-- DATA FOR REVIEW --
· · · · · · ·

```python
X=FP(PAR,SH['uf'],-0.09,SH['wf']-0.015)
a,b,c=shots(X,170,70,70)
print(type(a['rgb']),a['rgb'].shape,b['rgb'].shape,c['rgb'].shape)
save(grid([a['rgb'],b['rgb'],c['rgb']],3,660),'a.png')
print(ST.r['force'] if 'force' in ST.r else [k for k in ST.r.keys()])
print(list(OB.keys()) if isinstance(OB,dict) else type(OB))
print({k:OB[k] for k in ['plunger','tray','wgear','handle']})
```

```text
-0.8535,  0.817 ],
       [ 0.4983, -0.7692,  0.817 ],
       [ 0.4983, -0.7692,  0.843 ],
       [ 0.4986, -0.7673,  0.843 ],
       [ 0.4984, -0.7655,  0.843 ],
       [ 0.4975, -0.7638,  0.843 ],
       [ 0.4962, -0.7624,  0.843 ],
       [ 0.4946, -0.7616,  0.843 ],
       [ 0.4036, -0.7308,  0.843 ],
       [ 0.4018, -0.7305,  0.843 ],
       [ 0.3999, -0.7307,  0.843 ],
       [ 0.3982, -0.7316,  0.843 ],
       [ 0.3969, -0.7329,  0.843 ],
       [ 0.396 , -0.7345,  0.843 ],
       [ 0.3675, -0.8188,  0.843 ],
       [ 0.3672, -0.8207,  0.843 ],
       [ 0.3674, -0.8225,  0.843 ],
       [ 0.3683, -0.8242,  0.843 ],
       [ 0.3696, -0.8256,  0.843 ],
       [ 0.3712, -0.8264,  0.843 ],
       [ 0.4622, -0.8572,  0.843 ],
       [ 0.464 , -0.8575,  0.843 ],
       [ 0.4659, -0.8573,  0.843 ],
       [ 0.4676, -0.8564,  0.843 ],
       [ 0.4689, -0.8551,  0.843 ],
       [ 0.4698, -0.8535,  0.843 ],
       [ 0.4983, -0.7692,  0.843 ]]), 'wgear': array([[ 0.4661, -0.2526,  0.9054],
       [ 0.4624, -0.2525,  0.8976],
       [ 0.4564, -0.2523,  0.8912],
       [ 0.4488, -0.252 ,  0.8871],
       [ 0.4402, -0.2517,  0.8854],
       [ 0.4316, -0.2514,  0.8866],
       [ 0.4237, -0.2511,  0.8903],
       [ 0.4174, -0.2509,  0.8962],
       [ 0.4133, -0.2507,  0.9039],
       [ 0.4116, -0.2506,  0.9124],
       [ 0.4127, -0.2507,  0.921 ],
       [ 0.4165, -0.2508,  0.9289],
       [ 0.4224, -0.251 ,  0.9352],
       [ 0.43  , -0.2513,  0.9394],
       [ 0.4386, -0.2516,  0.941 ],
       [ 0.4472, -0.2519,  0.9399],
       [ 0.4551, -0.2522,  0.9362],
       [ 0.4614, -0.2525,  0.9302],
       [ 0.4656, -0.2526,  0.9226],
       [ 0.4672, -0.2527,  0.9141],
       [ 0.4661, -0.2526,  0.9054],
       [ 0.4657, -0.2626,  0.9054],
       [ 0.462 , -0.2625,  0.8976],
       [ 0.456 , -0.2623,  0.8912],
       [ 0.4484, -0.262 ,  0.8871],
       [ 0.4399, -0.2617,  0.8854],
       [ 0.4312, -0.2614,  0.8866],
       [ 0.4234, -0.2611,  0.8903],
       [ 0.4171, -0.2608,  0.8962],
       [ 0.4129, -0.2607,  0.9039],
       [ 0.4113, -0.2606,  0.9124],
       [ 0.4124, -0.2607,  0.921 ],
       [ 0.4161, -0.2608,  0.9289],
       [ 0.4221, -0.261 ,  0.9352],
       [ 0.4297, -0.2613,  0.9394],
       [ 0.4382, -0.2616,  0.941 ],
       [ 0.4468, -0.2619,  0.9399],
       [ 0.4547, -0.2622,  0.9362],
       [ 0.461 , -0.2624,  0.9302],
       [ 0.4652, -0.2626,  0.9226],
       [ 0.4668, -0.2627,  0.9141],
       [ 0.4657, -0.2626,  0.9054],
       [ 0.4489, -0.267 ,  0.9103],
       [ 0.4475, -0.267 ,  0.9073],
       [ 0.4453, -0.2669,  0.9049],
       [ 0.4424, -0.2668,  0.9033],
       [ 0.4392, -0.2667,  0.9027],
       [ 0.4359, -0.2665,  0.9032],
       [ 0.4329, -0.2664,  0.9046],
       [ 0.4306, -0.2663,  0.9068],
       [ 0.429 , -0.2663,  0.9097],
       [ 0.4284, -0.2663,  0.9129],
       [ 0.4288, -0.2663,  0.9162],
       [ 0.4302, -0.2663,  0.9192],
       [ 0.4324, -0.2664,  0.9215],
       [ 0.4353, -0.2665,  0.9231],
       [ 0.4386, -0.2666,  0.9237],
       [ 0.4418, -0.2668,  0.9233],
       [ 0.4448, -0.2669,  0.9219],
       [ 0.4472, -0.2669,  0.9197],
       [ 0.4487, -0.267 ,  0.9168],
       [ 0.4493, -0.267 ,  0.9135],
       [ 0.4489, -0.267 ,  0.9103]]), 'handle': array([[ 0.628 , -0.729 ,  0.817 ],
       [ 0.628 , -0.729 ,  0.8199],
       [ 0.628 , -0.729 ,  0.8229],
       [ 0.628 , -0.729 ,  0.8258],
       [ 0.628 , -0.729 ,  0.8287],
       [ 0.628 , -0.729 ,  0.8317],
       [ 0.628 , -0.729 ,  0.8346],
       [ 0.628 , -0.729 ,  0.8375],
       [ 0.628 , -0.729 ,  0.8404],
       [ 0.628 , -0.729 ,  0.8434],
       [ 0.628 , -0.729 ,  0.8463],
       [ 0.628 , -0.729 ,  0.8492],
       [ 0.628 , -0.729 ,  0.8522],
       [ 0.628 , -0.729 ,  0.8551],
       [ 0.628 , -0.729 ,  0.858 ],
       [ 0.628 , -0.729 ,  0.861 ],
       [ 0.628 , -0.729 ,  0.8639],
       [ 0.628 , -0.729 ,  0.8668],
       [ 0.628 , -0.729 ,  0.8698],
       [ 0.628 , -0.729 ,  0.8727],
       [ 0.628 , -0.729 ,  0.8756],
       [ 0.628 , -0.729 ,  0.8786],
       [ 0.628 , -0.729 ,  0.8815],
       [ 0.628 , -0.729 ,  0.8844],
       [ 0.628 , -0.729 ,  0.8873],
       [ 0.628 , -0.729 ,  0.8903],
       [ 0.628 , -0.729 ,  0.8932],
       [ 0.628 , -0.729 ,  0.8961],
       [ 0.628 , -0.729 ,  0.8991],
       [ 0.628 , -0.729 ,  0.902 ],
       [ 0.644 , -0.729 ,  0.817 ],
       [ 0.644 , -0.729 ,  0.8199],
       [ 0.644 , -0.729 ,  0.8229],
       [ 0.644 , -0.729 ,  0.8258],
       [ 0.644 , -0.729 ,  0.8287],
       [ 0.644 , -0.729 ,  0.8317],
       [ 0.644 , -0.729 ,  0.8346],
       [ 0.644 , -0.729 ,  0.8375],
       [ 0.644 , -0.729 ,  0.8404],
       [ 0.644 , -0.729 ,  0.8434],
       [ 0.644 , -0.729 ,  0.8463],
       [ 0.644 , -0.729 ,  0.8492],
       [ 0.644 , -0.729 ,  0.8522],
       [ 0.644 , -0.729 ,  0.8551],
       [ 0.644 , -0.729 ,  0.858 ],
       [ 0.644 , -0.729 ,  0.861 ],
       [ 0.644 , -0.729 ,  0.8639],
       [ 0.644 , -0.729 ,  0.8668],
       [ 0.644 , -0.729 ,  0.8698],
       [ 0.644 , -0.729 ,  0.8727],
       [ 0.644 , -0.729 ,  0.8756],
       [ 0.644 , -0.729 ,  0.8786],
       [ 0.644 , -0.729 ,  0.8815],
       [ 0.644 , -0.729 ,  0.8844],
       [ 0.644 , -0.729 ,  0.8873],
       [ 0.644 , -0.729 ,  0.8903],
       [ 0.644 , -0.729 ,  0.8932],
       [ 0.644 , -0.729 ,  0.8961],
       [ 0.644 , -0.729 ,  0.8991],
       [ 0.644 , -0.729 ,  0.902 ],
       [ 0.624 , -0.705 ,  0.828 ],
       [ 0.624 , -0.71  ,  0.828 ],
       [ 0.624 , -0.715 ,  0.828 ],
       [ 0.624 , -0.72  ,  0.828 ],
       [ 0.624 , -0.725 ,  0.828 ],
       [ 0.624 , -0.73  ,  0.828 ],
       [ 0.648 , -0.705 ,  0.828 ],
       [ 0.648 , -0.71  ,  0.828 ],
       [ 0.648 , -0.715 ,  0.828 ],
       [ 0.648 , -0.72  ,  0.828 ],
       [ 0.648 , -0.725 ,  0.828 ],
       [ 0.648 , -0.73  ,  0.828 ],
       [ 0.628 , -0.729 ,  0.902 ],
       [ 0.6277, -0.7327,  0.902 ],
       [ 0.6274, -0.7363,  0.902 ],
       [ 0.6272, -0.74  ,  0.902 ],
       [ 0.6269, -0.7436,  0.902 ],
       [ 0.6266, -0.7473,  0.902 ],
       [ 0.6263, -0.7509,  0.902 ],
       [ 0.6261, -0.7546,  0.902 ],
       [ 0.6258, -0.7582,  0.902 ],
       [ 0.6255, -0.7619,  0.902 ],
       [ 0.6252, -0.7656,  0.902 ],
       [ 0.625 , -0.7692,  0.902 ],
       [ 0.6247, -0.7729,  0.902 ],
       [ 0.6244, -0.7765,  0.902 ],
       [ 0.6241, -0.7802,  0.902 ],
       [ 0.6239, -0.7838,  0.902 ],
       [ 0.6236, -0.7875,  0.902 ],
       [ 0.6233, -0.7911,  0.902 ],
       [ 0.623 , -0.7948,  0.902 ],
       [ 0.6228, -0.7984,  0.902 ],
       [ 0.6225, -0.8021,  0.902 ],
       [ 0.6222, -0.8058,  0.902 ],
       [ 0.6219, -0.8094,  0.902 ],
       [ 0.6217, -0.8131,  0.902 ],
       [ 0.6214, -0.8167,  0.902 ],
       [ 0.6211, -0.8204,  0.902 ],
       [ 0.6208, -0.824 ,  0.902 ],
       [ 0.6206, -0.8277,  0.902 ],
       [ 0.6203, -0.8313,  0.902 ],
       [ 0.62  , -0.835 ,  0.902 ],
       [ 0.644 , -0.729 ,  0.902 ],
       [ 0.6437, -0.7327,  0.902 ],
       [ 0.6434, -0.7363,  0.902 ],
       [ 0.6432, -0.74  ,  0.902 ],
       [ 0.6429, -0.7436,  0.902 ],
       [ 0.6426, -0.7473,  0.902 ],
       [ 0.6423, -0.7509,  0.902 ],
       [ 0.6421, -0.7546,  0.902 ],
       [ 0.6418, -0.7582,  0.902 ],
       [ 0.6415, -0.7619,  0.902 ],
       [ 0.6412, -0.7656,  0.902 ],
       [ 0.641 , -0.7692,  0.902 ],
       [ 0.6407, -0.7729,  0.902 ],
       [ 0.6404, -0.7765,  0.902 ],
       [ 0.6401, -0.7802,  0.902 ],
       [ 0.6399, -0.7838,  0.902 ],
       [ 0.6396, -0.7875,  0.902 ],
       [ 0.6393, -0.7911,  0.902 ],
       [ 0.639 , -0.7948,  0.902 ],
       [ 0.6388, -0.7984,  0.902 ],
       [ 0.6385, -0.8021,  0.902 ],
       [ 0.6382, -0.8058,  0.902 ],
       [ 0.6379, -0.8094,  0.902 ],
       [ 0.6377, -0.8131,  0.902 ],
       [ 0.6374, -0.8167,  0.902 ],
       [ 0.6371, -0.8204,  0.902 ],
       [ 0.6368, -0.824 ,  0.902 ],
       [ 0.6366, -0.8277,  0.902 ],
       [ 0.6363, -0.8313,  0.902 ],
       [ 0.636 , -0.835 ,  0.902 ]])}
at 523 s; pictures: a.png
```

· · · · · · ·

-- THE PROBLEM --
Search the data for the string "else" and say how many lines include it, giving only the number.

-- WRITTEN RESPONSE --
2